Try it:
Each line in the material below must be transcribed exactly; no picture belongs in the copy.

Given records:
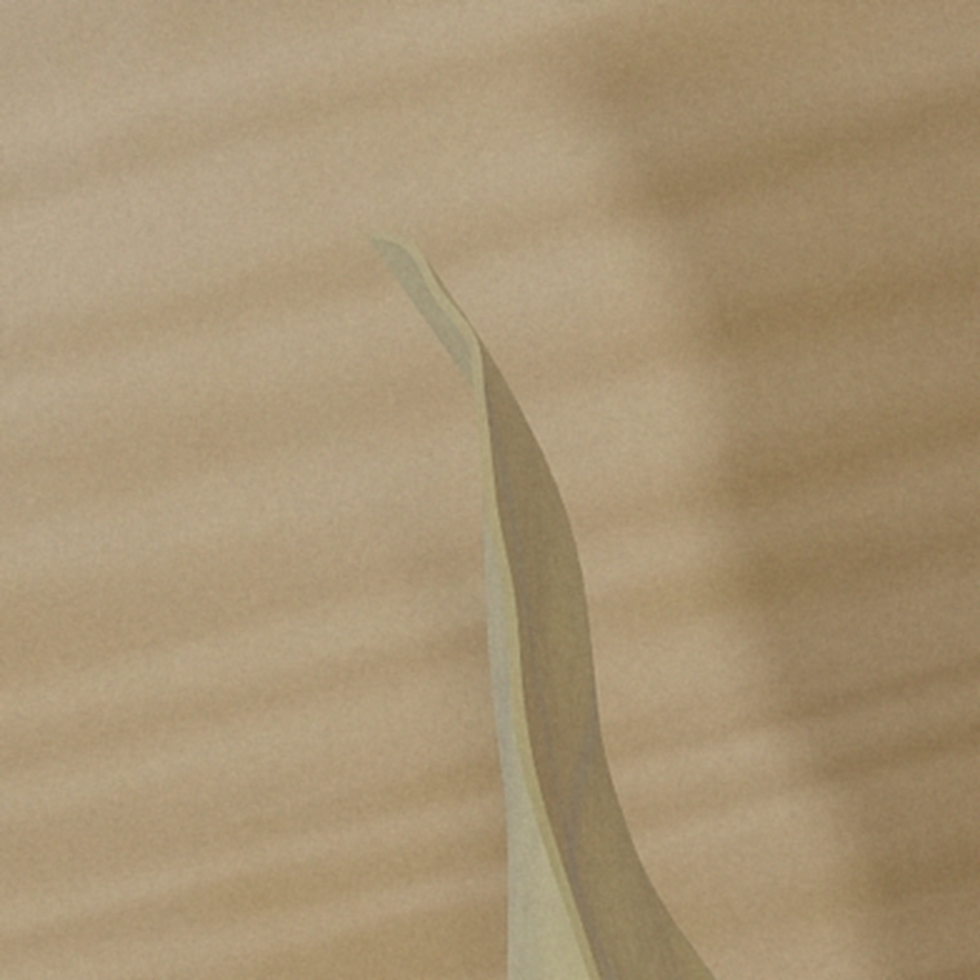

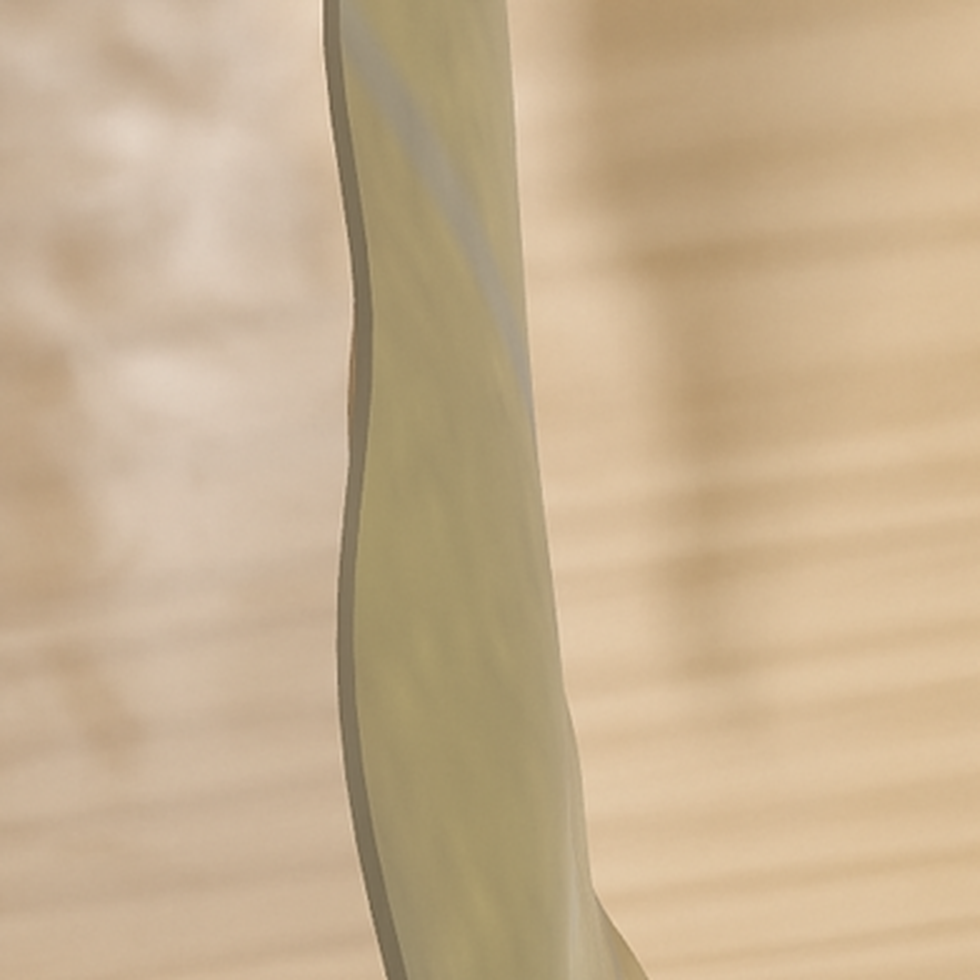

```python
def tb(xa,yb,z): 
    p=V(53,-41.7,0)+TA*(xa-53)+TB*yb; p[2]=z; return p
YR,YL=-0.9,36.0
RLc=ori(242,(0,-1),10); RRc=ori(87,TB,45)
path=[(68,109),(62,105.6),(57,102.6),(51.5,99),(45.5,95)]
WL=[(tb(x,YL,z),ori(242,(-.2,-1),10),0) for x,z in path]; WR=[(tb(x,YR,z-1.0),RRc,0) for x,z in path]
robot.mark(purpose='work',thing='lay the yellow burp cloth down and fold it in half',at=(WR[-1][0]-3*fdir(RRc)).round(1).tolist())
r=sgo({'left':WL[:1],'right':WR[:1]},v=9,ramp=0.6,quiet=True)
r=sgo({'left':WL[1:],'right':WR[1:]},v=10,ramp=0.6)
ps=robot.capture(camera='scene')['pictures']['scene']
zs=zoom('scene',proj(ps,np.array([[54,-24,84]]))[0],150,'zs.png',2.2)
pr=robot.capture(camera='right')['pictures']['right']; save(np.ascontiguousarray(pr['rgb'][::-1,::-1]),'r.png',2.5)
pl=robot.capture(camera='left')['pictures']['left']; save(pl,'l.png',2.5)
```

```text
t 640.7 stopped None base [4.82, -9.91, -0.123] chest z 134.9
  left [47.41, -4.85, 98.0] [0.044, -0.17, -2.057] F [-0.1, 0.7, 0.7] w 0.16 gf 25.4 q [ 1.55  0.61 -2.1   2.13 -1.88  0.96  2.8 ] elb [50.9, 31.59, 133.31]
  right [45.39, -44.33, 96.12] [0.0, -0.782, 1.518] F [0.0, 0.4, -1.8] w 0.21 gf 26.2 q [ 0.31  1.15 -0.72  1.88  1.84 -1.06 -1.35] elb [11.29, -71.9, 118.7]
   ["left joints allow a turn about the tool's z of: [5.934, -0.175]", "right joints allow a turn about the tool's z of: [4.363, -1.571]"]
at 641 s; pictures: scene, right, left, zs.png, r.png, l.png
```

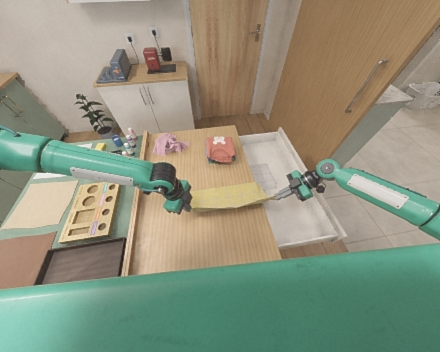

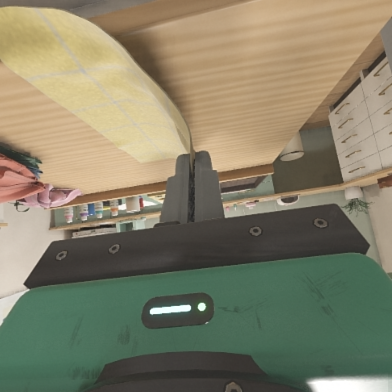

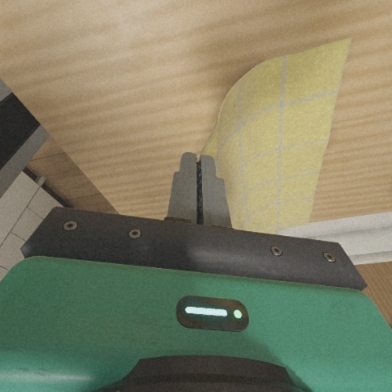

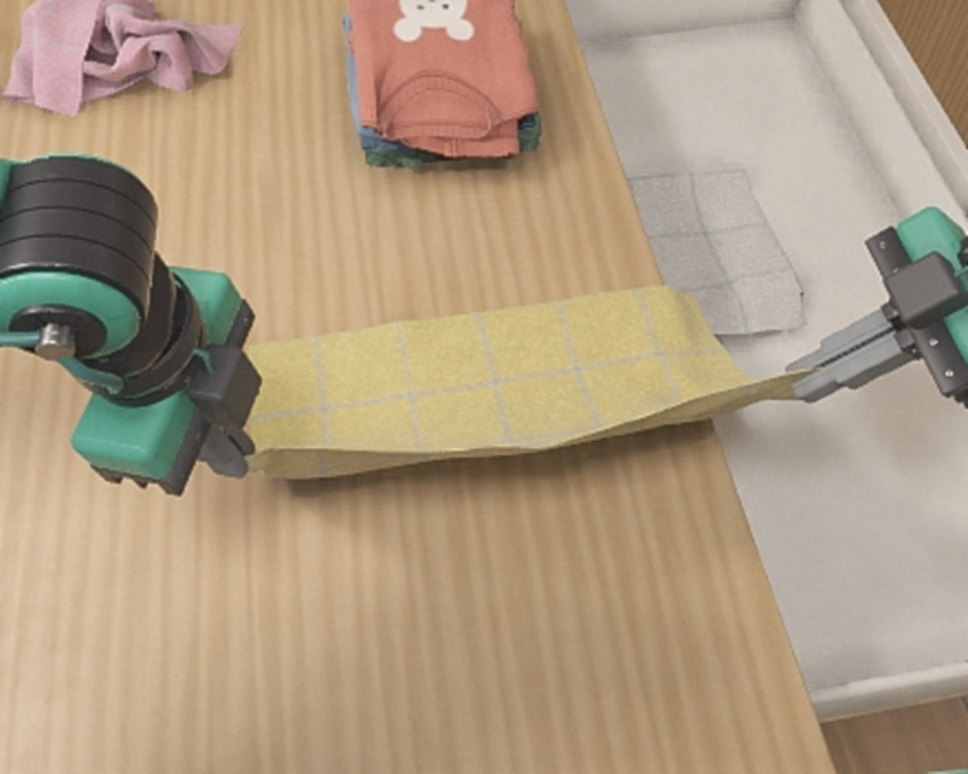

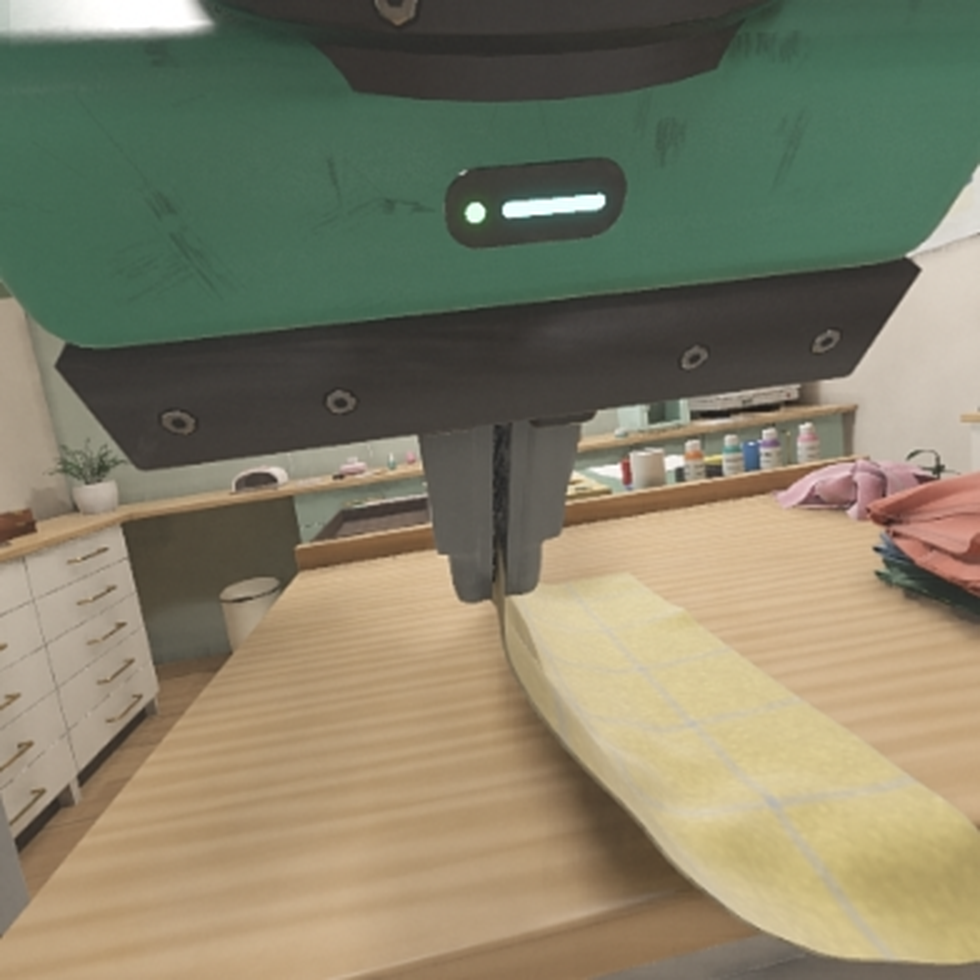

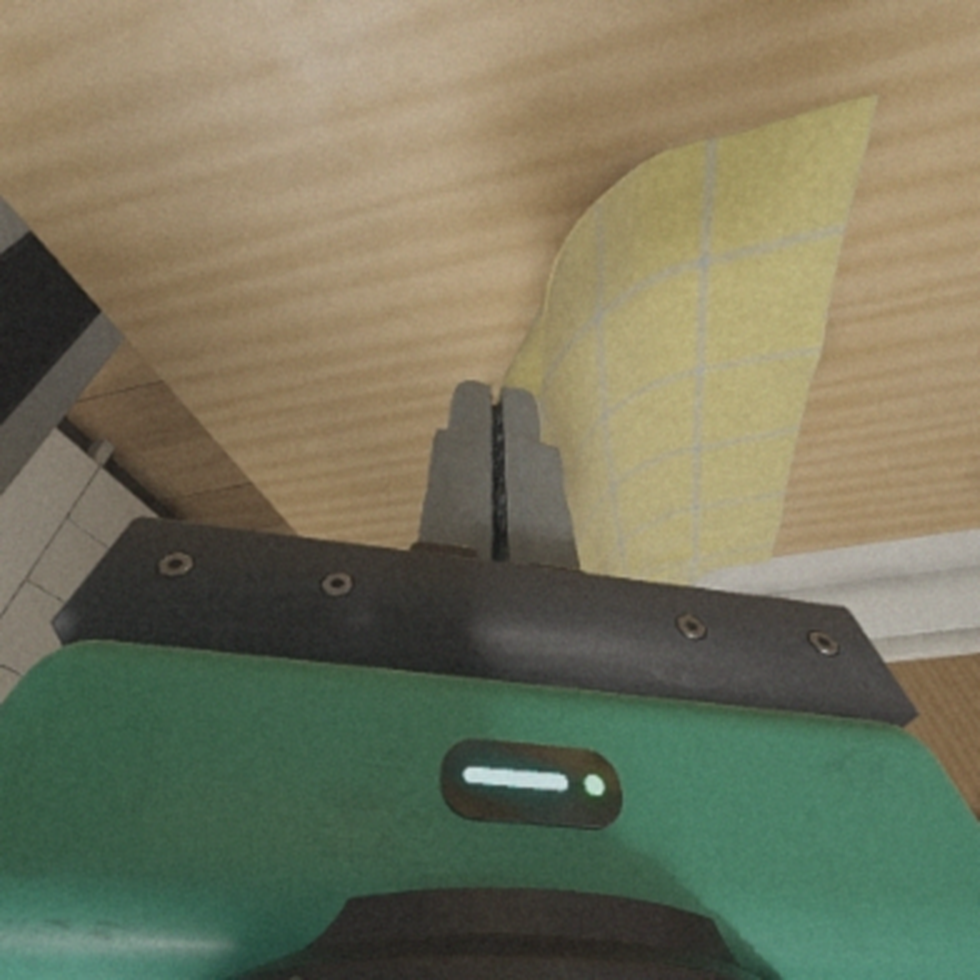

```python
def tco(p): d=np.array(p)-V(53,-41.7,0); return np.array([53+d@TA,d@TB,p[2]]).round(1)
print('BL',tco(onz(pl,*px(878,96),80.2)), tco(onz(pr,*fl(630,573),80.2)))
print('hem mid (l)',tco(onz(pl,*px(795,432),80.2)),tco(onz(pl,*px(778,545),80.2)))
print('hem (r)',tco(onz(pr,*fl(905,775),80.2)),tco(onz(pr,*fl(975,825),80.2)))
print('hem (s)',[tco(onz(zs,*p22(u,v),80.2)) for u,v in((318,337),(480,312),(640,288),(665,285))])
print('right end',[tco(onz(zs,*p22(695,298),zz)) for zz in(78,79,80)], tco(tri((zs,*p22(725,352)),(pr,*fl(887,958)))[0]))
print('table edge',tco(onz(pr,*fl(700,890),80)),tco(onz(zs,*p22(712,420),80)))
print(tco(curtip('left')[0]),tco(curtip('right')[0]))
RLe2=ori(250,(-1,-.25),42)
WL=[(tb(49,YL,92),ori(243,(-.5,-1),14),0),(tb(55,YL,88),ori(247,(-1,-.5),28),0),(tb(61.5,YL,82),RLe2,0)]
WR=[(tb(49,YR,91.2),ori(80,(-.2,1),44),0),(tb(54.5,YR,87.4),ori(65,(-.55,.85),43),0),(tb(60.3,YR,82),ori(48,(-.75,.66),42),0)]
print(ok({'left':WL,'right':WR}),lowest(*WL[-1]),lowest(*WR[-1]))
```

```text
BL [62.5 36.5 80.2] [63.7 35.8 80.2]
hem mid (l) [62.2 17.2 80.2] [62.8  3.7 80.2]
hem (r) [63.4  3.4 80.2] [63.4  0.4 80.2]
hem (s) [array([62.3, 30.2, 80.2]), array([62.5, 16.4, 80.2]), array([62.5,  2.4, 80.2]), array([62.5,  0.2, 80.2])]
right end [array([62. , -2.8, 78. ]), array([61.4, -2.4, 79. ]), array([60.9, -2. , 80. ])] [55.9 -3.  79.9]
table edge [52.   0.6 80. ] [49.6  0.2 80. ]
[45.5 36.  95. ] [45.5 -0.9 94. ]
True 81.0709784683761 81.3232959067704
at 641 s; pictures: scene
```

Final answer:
```python
def tb(xa,yb,z): 
    p=V(53,-41.7,0)+TA*(xa-53)+TB*yb; p[2]=z; return p
YR,YL=-0.9,36.0
RLc=ori(242,(0,-1),10); RRc=ori(87,TB,45)
path=[(68,109),(62,105.6),(57,102.6),(51.5,99),(45.5,95)]
WL=[(tb(x,YL,z),ori(242,(-.2,-1),10),0) for x,z in path]; WR=[(tb(x,YR,z-1.0),RRc,0) for x,z in path]
robot.mark(purpose='work',thing='lay the yellow burp cloth down and fold it in half',at=(WR[-1][0]-3*fdir(RRc)).round(1).tolist())
r=sgo({'left':WL[:1],'right':WR[:1]},v=9,ramp=0.6,quiet=True)
r=sgo({'left':WL[1:],'right':WR[1:]},v=10,ramp=0.6)
ps=robot.capture(camera='scene')['pictures']['scene']
zs=zoom('scene',proj(ps,np.array([[54,-24,84]]))[0],150,'zs.png',2.2)
pr=robot.capture(camera='right')['pictures']['right']; save(np.ascontiguousarray(pr['rgb'][::-1,::-1]),'r.png',2.5)
pl=robot.capture(camera='left')['pictures']['left']; save(pl,'l.png',2.5)
```

```text
t 640.7 stopped None base [4.82, -9.91, -0.123] chest z 134.9
  left [47.41, -4.85, 98.0] [0.044, -0.17, -2.057] F [-0.1, 0.7, 0.7] w 0.16 gf 25.4 q [ 1.55  0.61 -2.1   2.13 -1.88  0.96  2.8 ] elb [50.9, 31.59, 133.31]
  right [45.39, -44.33, 96.12] [0.0, -0.782, 1.518] F [0.0, 0.4, -1.8] w 0.21 gf 26.2 q [ 0.31  1.15 -0.72  1.88  1.84 -1.06 -1.35] elb [11.29, -71.9, 118.7]
   ["left joints allow a turn about the tool's z of: [5.934, -0.175]", "right joints allow a turn about the tool's z of: [4.363, -1.571]"]
at 641 s; pictures: scene, right, left, zs.png, r.png, l.png
```







```python
def tco(p): d=np.array(p)-V(53,-41.7,0); return np.array([53+d@TA,d@TB,p[2]]).round(1)
print('BL',tco(onz(pl,*px(878,96),80.2)), tco(onz(pr,*fl(630,573),80.2)))
print('hem mid (l)',tco(onz(pl,*px(795,432),80.2)),tco(onz(pl,*px(778,545),80.2)))
print('hem (r)',tco(onz(pr,*fl(905,775),80.2)),tco(onz(pr,*fl(975,825),80.2)))
print('hem (s)',[tco(onz(zs,*p22(u,v),80.2)) for u,v in((318,337),(480,312),(640,288),(665,285))])
print('right end',[tco(onz(zs,*p22(695,298),zz)) for zz in(78,79,80)], tco(tri((zs,*p22(725,352)),(pr,*fl(887,958)))[0]))
print('table edge',tco(onz(pr,*fl(700,890),80)),tco(onz(zs,*p22(712,420),80)))
print(tco(curtip('left')[0]),tco(curtip('right')[0]))
RLe2=ori(250,(-1,-.25),42)
WL=[(tb(49,YL,92),ori(243,(-.5,-1),14),0),(tb(55,YL,88),ori(247,(-1,-.5),28),0),(tb(61.5,YL,82),RLe2,0)]
WR=[(tb(49,YR,91.2),ori(80,(-.2,1),44),0),(tb(54.5,YR,87.4),ori(65,(-.55,.85),43),0),(tb(60.3,YR,82),ori(48,(-.75,.66),42),0)]
print(ok({'left':WL,'right':WR}),lowest(*WL[-1]),lowest(*WR[-1]))
```

```text
BL [62.5 36.5 80.2] [63.7 35.8 80.2]
hem mid (l) [62.2 17.2 80.2] [62.8  3.7 80.2]
hem (r) [63.4  3.4 80.2] [63.4  0.4 80.2]
hem (s) [array([62.3, 30.2, 80.2]), array([62.5, 16.4, 80.2]), array([62.5,  2.4, 80.2]), array([62.5,  0.2, 80.2])]
right end [array([62. , -2.8, 78. ]), array([61.4, -2.4, 79. ]), array([60.9, -2. , 80. ])] [55.9 -3.  79.9]
table edge [52.   0.6 80. ] [49.6  0.2 80. ]
[45.5 36.  95. ] [45.5 -0.9 94. ]
True 81.0709784683761 81.3232959067704
at 641 s; pictures: scene
```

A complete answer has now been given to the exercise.